Refreshed strategy

Wood takes a tumble despite turnaround progress

Keith Gilmartin
Ken Gilmartin: new financial targets

Shares in Wood Group took a tumble despite CEO Ken Gilmartin stating that the energy services group’s turnaround is progressing well.

The shares closed 25.40p (15.93%) lower at 134.25p.

He told investors that the refreshed strategy has been accelerated by the sale of Built Environment Consulting and helped by the work done to focus the group on lower risk, reimbursable work.

Trading in the first ten months of this year was in line with expectations said margins were likely to be flat in the near term as it reinvests behind its growth plans, but said margins were likely to be flat in the near term as it reinvests behind its growth plans.

“We have addressed legacy issues and our strong balance sheet will allow us to deal with the defined schedule of resulting cash outflows,” he said.

“Our strategy will deliver returns for our shareholders and today we have set out new financial targets, including to grow EBITDA by mid to high single digit CAGR over the medium term, with momentum building over time as our strategy delivers.

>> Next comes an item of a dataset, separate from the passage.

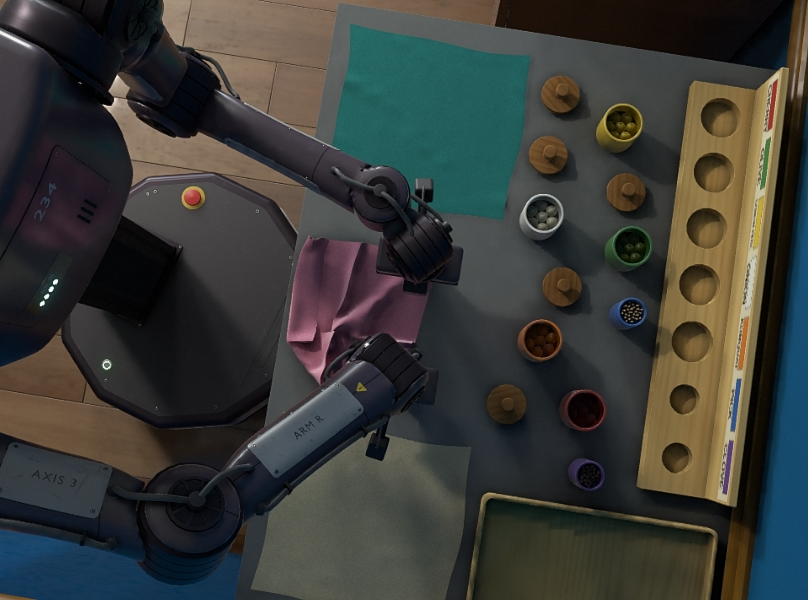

“Most importantly, based on the highly cash generative nature of our underlying businesses, we expect positive free cash flow (after the impact of legacy cash outflows) from 2024 onwards.”

Trading in the first ten months of the year was in line with the board’s expectations and it confirmed its full year guidance

It expects revenue to be between $5.2 billion and $5.5bn, and adjusted EBITDA to be broadly around the middle of its guidance range of $370m and $400m.

This is after the negative impact from recent exchange rate movements, which has had a c.$200m revenue and c.$10m EBITDA impact.

Russ Mould, investment director at AJ Bell said the market needs to see tangible evidence of progress.

He noted that Wood Group was the biggest faller of the day. “The company’s CEO was upbeat about the long-term prospects and the turnaround plan which should see it ideally placed to grab opportunities from the UK’s evolving energy infrastructure network.

“But a bird in hand is something to be valued in today’s uncertain times and investors are skittish about promises until they’re proven to be deliverable.”